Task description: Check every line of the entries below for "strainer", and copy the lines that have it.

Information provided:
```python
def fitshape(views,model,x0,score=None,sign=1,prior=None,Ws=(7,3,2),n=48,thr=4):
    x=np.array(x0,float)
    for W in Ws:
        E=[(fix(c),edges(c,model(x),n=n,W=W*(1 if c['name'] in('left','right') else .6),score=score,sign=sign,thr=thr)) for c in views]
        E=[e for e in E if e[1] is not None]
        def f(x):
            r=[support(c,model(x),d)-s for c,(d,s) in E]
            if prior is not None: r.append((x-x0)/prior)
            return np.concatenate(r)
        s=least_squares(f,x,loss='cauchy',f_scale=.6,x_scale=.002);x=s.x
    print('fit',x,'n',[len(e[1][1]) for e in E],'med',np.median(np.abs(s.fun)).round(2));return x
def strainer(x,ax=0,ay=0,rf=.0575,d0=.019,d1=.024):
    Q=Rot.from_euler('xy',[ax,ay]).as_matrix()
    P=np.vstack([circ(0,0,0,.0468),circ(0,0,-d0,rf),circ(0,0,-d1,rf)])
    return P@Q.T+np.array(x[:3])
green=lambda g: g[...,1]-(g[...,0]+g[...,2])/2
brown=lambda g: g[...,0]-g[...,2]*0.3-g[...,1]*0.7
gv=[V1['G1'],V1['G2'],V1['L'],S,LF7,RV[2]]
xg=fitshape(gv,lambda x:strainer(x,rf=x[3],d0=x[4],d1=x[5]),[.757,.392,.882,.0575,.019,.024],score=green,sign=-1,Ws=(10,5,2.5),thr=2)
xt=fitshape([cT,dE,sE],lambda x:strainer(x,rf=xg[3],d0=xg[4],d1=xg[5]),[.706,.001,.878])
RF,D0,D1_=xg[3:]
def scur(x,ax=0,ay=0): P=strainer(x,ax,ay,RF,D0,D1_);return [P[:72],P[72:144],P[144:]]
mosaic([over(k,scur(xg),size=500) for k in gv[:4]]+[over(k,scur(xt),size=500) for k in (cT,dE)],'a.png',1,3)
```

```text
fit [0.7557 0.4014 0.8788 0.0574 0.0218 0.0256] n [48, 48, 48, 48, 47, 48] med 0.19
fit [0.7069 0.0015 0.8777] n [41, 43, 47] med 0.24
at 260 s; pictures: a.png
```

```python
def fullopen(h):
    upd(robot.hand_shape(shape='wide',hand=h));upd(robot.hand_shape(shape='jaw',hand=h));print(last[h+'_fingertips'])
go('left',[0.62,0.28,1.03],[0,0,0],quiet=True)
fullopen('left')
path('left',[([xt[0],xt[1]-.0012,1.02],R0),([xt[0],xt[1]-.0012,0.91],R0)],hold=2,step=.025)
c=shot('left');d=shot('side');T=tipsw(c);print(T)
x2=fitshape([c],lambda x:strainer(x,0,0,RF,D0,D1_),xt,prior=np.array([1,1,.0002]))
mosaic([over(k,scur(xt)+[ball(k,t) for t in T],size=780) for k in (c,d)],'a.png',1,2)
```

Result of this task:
def strainer(x,ax=0,ay=0,rf=.0575,d0=.019,d1=.024):
xg=fitshape(gv,lambda x:strainer(x,rf=x[3],d0=x[4],d1=x[5]),[.757,.392,.882,.0575,.019,.024],score=green,sign=-1,Ws=(10,5,2.5),thr=2)
xt=fitshape([cT,dE,sE],lambda x:strainer(x,rf=xg[3],d0=xg[4],d1=xg[5]),[.706,.001,.878])
def scur(x,ax=0,ay=0): P=strainer(x,ax,ay,RF,D0,D1_);return [P[:72],P[72:144],P[144:]]
x2=fitshape([c],lambda x:strainer(x,0,0,RF,D0,D1_),xt,prior=np.array([1,1,.0002]))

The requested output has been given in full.